Freezing

I am a “woman trapped in a man’s body”. Except I am not. Brian Cox refutes concepts of ghosts, souls, minds separate from the brain with CERN, the particle accelerator. CERN shows how baryonic matter- electrons, neutrons, protons- interact. It excludes any spiritual stuff exerting an influence on those protons. If they did, CERN would have observed it.

Do I have a “woman’s brain”? It is unclear, and strongly disputed. Last century, neurologists observed how people with impairments had particular damage to the brain, and deduced that the damaged part had the function impaired; but now we learn of brain plasticity, where experience alters the brain itself. It is hard to distinguish the effects of nature and nurture. Women give birth, and are generally though not universally smaller and weaker than men. I cannot name a single characteristic of women but not of men which I share with women, otherwise than by medical or surgical intervention. Some cis men are more “feminine” than some women.

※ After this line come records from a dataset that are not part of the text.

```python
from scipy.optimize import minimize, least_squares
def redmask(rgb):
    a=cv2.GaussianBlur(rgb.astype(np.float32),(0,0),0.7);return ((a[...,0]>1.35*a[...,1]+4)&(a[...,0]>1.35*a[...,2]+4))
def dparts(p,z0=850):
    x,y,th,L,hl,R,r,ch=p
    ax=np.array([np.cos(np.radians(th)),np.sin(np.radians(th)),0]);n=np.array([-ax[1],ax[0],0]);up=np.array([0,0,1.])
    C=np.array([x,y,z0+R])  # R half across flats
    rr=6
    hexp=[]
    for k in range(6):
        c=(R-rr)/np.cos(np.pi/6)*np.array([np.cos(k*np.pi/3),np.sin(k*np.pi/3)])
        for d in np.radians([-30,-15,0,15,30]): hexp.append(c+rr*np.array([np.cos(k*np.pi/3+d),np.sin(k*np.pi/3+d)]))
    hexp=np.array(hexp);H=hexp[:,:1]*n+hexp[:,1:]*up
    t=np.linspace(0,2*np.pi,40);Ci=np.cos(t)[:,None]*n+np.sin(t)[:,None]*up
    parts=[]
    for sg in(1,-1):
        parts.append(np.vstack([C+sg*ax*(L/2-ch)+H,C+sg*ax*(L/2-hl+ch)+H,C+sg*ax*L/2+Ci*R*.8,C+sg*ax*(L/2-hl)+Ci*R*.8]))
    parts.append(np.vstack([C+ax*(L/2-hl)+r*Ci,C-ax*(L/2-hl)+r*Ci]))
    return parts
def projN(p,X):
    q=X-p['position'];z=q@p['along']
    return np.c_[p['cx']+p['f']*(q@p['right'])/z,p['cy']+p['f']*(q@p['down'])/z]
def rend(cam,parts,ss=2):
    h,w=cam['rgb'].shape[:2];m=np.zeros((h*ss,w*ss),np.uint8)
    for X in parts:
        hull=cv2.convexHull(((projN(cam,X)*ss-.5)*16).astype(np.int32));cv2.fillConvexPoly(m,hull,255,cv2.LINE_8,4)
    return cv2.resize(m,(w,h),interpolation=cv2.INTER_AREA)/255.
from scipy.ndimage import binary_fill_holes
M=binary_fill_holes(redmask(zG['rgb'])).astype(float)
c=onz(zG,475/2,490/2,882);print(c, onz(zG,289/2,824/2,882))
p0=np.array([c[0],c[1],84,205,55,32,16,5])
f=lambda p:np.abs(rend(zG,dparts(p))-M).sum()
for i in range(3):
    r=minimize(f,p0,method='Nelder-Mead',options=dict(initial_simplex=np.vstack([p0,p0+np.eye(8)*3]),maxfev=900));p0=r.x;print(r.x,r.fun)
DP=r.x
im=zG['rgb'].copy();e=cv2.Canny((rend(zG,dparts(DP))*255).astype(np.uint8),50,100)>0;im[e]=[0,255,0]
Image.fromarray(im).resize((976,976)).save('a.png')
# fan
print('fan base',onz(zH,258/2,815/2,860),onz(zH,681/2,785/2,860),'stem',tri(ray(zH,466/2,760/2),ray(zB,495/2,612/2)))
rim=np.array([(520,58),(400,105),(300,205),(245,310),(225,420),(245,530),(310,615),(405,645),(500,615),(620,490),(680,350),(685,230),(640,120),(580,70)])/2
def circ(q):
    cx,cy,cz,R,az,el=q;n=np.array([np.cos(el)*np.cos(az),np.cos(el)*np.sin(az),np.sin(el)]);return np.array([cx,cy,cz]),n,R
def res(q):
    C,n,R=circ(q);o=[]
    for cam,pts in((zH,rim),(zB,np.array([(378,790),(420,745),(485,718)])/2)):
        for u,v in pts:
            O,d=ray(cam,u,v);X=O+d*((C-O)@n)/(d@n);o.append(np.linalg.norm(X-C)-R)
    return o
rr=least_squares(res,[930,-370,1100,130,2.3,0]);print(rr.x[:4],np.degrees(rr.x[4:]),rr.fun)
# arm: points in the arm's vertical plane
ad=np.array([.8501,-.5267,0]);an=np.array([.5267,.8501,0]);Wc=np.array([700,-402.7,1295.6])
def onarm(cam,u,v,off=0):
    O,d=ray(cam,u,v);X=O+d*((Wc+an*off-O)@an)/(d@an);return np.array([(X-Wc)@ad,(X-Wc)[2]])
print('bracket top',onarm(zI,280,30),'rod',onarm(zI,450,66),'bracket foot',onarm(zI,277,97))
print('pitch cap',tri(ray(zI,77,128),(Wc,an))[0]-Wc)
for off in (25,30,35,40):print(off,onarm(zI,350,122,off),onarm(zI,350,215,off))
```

I would rather think of it as a matter of desire. I desire to express myself in this way. I only know my true nature from how I behave, though I might have potentialities which I have not developed because of circumstances. Given my circumstances, I choose to behave in this way.

We know it is an ancient and wide-spread behaviour. Deuteronomy 22:5 forbids it. People do it spontaneously, and culture forms around it: in Norse mythology it is simply a disguise, to achieve a manly end by deception, not self-expression as an end in itself. It was more important to me than anything else in the world. And before that, resisting the desire felt like a matter of life and death to me.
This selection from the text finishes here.